WASHINGTON (dpa-AFX) - Artificial Intelligence is not only responsible for worrying amounts of earth-warming greenhouse gases: the technology's environmental footprint is also expanding at a pace that could strain the planet's natural resources, according to a new UN study.
Data centers, the global infrastructure powering AI, could consume 945 terawatt-hours of electricity annually by 2030 - nearly triple the combined annual electricity use of Pakistan, Bangladesh, and Nigeria, countries collectively home to more than 650 million people.
However, this is just the tip of the iceberg. On top of the carbon footprint, every unit of electricity used by data centres also carries a 'water footprint' for cooling and energy production, and a 'land footprint' associated with power generation and supply chains.
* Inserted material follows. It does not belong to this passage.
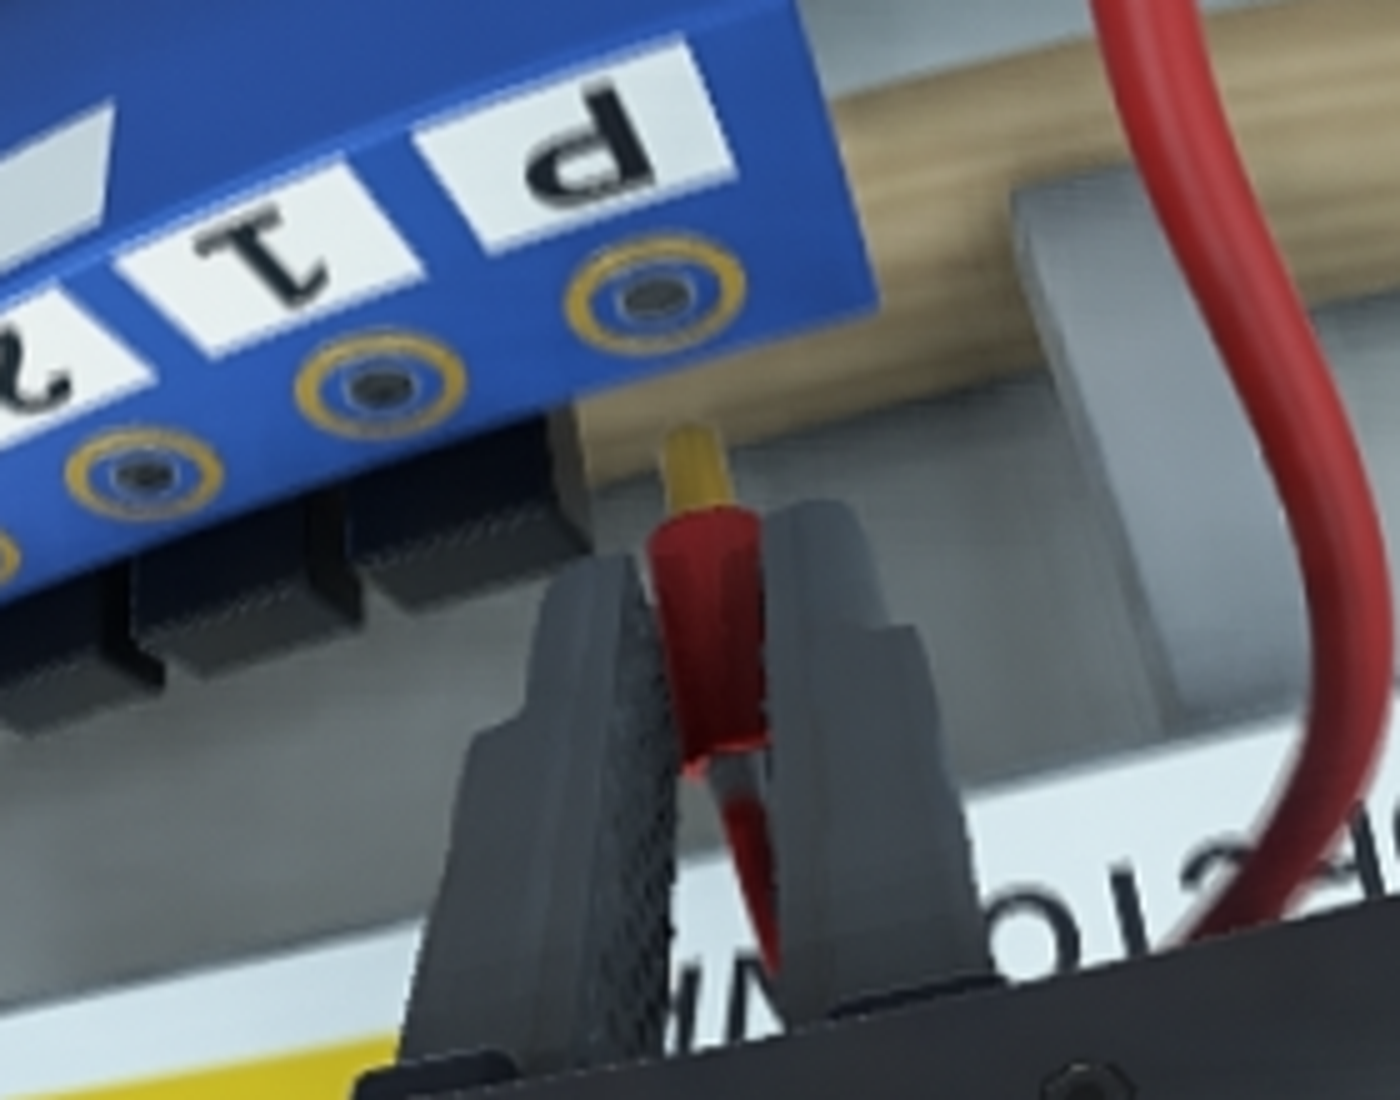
According to a new study from UN University, AI-related water consumption could equal the basic annual domestic needs of 1.3 billion people by the end of the decade, while its land footprint may exceed 14,500 square kilometres - roughly twice the size of the Jakarta metropolitan area.
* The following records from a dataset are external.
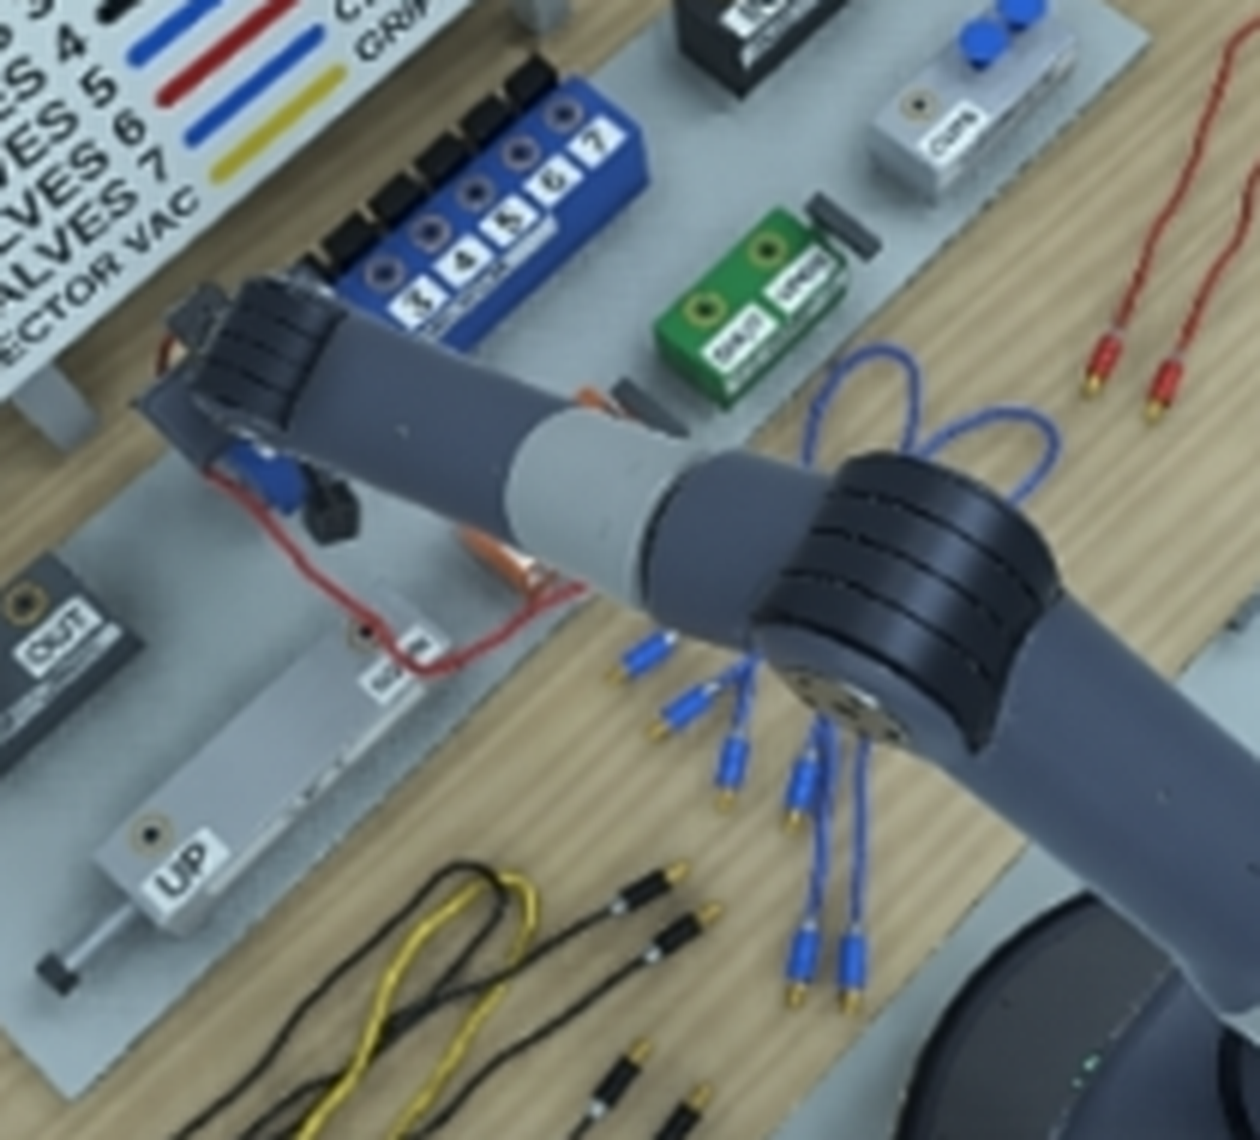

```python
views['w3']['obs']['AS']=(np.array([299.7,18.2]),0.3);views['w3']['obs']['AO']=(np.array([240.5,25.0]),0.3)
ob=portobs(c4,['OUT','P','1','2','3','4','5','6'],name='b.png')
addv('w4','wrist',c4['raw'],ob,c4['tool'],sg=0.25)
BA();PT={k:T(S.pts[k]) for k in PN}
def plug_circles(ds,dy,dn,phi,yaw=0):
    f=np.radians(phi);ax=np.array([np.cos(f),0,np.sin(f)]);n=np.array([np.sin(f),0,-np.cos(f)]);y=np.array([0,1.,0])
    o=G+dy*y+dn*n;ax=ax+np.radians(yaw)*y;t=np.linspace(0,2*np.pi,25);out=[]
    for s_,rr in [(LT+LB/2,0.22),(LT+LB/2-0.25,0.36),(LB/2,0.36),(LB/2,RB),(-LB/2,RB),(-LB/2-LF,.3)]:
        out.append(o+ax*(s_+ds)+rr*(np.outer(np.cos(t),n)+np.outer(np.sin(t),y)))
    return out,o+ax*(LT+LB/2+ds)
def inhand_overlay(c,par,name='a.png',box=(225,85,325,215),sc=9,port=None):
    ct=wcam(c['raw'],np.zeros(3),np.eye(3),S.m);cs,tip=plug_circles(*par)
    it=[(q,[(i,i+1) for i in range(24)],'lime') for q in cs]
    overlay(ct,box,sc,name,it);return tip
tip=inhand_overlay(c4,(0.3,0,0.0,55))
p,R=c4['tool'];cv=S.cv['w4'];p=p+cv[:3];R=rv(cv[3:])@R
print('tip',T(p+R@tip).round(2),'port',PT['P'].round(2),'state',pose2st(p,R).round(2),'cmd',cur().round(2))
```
Public debate has largely centred on the energy required to train advanced AI models, but the study finds that day-to-day usage accounts for roughly 80 to 90 per cent of total energy demand.
The scale is striking: one widely used AI service is estimated to process around 2.5 billion prompts per day, consuming hundreds of gigawatt-hours of electricity each year.
Energy use also varies widely depending on the task. Generating a single AI image can require more than a thousand times the energy of simple text classification, while video generation demands even greater resources.
At the same time, the report warns of a growing electronic waste challenge, with AI infrastructure projected to generate up to 2.5 million tonnes of e-waste annually by 2030.
The production of critical minerals needed for AI hardware also raises concerns about environmental degradation and social inequities in extraction regions.
The expansion of AI infrastructure is also creating new disparities in access and influence. According to the report, more than 90 per cent of AI-specialised computing capacity is concentrated in just two countries - the United States and China. At the same time, over 150 nations lack significant domestic AI infrastructure.